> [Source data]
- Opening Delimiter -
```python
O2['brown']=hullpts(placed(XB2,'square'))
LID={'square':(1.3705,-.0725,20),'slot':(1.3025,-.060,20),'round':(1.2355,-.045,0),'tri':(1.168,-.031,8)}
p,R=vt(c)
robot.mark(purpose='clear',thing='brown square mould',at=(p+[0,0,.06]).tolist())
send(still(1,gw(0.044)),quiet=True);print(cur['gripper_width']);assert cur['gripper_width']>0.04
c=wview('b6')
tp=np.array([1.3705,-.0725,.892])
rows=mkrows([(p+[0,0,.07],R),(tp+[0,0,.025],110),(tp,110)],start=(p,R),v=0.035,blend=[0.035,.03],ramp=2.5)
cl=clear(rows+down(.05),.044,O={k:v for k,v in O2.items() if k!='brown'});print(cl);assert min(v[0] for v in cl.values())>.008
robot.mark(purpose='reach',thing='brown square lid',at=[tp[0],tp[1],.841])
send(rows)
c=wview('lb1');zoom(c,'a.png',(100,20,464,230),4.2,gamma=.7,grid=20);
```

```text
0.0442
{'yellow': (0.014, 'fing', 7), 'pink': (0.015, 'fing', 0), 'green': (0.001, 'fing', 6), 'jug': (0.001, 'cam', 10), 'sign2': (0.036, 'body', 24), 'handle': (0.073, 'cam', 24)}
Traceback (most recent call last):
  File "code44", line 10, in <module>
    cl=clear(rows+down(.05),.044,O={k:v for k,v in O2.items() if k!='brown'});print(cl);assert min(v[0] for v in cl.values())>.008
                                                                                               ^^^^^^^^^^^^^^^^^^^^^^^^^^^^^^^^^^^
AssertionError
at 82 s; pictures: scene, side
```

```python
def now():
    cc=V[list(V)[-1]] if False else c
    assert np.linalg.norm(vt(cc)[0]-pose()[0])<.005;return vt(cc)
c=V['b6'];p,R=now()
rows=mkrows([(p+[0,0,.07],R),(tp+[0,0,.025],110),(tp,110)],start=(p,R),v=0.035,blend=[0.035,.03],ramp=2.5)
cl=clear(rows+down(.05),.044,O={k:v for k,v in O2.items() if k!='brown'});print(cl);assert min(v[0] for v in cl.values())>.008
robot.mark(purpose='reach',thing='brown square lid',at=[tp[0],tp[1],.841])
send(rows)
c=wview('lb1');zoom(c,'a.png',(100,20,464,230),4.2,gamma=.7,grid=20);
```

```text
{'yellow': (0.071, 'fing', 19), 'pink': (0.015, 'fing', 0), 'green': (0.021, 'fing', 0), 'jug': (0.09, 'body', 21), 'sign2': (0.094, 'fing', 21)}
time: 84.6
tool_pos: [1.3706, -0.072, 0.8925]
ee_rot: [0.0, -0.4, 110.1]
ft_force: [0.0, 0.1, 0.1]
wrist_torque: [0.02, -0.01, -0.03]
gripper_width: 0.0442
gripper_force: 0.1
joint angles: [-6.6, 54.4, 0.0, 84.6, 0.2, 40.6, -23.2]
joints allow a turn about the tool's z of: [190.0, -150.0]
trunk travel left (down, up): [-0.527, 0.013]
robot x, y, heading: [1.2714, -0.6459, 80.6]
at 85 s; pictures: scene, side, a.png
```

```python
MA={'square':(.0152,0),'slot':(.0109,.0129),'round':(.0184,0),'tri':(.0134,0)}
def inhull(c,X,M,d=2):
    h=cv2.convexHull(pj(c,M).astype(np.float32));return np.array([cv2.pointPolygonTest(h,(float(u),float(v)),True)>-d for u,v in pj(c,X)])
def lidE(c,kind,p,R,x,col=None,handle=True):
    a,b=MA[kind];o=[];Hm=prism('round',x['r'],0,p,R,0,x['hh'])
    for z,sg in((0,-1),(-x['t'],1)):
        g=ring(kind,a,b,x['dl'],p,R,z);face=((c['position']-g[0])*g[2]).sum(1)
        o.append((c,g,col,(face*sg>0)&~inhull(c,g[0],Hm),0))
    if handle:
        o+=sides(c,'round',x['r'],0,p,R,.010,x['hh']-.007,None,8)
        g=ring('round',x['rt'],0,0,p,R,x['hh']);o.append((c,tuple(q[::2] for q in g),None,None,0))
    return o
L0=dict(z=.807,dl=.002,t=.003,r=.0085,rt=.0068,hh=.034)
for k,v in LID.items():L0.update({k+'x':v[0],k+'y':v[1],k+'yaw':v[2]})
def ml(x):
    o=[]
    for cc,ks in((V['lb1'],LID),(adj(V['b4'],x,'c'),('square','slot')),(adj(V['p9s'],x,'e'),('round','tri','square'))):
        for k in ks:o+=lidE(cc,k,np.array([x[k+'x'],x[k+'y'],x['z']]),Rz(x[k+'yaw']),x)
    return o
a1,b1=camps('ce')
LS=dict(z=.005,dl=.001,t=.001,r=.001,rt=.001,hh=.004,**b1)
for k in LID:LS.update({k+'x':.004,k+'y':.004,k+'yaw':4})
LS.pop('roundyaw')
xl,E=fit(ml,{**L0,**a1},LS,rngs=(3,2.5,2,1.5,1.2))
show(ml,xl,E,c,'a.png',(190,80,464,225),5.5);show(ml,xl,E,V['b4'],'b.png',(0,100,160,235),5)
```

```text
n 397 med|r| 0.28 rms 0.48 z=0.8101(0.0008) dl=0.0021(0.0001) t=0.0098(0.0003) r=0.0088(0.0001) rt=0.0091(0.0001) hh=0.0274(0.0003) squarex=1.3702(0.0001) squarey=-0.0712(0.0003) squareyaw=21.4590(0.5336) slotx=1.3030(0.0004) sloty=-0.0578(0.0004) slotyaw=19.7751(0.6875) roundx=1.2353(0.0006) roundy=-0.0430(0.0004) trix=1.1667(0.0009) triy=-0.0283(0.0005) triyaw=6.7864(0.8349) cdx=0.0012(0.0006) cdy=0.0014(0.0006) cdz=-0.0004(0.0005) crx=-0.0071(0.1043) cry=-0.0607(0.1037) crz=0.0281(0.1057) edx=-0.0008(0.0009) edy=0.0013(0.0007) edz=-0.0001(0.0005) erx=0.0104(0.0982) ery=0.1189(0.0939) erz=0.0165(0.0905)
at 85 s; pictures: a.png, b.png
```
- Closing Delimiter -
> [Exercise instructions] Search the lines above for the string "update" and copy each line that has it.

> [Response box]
for k,v in LID.items():L0.update({k+'x':v[0],k+'y':v[1],k+'yaw':v[2]})
for k in LID:LS.update({k+'x':.004,k+'y':.004,k+'yaw':4})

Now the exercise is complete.